The Use of Biometrics in the Financial Services Sector
New research from TowerGroup's Retail Brokerage and Investing Service in the States finds that counter to popular wisdom, concerns over privacy and fears that biometric technologies are too intrusive will not keep consumers from adapting to biometric screening. Instead, convenience will be the key to the acceptance of biometric technology use in retail financial services. Despite the benefits biometrics could bring to financial institutions and consumers alike, the high cost of implementing these technologies combined with a lack of industry consensus could delay its widespread use for at least a decade. Ultimately, an institution would have to retool every customer touch-point with new biometric hardware, in addition to costs for training personnel, educating consumers and integrating biometric technologies with existing IT systems.

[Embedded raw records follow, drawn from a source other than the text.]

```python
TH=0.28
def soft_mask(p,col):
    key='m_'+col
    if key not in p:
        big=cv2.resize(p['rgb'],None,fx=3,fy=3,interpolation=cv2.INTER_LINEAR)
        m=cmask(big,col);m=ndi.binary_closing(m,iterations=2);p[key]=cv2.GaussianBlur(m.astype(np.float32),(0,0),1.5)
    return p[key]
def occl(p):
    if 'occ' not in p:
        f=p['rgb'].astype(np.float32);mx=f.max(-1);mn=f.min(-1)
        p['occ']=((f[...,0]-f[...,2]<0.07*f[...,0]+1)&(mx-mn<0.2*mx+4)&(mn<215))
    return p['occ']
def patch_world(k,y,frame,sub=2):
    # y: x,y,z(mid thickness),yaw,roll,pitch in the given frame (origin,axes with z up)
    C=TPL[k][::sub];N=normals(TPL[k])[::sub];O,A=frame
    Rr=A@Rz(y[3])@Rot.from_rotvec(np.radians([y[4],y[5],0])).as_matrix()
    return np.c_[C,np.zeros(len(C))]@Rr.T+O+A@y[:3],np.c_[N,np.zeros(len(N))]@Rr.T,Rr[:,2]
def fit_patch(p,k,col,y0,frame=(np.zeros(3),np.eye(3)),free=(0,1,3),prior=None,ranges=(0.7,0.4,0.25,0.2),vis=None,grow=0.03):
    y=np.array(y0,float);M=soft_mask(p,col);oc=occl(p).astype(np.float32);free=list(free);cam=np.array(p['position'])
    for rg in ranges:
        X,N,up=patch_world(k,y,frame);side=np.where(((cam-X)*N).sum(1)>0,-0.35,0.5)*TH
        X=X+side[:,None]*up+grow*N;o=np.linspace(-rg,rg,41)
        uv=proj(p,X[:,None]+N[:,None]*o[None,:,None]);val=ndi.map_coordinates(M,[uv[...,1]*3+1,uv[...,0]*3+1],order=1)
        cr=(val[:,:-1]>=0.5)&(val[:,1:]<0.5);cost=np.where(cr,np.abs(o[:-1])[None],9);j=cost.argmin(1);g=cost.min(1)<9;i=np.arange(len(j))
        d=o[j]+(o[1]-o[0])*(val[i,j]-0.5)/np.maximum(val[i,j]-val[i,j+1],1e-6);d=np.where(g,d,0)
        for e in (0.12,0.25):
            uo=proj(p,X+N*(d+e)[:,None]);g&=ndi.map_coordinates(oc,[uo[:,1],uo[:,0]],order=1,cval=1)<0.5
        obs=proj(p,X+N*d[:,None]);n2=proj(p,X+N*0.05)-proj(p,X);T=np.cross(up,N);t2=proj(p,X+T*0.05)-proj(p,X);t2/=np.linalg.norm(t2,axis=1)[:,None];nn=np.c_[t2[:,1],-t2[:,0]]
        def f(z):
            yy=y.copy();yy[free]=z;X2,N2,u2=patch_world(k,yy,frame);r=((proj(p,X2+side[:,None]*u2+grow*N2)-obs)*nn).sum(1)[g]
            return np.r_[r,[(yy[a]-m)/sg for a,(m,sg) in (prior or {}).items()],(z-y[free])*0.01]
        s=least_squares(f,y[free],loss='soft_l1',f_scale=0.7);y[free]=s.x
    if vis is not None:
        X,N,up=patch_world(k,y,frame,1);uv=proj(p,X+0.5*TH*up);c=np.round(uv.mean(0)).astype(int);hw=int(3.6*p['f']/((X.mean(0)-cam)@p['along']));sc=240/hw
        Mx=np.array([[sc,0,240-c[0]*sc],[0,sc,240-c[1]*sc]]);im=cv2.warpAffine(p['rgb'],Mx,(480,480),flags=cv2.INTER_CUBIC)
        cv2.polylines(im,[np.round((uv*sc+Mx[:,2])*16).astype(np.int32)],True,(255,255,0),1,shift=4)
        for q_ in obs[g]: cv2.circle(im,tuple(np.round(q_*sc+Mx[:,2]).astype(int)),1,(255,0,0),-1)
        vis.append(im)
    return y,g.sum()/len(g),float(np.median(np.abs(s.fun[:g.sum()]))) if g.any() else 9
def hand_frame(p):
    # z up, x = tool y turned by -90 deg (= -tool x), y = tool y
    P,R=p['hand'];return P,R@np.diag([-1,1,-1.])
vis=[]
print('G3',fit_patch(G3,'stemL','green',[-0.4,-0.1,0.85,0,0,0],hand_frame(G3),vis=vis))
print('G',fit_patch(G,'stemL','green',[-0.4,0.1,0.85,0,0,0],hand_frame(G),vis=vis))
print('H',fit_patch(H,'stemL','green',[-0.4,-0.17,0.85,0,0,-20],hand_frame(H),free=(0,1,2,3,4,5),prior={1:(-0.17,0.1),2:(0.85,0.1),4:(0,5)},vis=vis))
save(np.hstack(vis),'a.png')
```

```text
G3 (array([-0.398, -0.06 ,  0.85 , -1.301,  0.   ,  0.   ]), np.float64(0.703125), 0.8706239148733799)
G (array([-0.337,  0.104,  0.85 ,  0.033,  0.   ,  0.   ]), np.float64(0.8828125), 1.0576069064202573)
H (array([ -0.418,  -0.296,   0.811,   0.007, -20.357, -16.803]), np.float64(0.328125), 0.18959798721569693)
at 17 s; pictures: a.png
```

Biometric technologies analyze the unique biological traits that differentiate one human being from another, such as fingerprints, the retina or iris of the eye, or the patterns of an individual's voice. Data gathered by some of these technologies, particularly iris patterns and fingerprints, are unique enough to distinguish a single individual from the entire population of the world. Highlights of TowerGroup's findings include:
· Biometric authentication has clear potential benefits for the financial services industry. By accurately validating clients’ identities through their physical or behavioral characteristics, financial institutions will be able to drastically reduce costs related to identity theft, while simultaneously assuring consumers that their financial assets are well-protected.
· For biometric authentication to be used at a retail level, technologies must be first and foremost, convenient (quick and reliable), but also robust (able to stand up to heavy use), accurate (providing top-quality security) and cost-effective. Few of the technologies currently available offer all of these features.
· While certain technologies work better in certain environments, every financial services delivery channel has a possible application for biometrics. In call centers, voice biometrics will prevail, as they can best leverage existing infrastructure. At physical locations (branch and ATM), fingerprint, iris, hand or face recognition systems could all be used. For online access, keystroke biometrics provides an interesting alternative that doesn't require additional hardware investments by financial institutions.
Ultimately, TowerGroup believes that the government will need to play a key role in any broad roll-out of biometrics technology. Since the September 11th events, there has been increased interest in, and debates over, the appropriate application of biometrics. Concerns over national security now stand side-by-side with more business-driven authentication issues, such as fraud prevention. If implementation is left to the private sector alone, the national security and business benefits of biometric identification may take much longer to reach.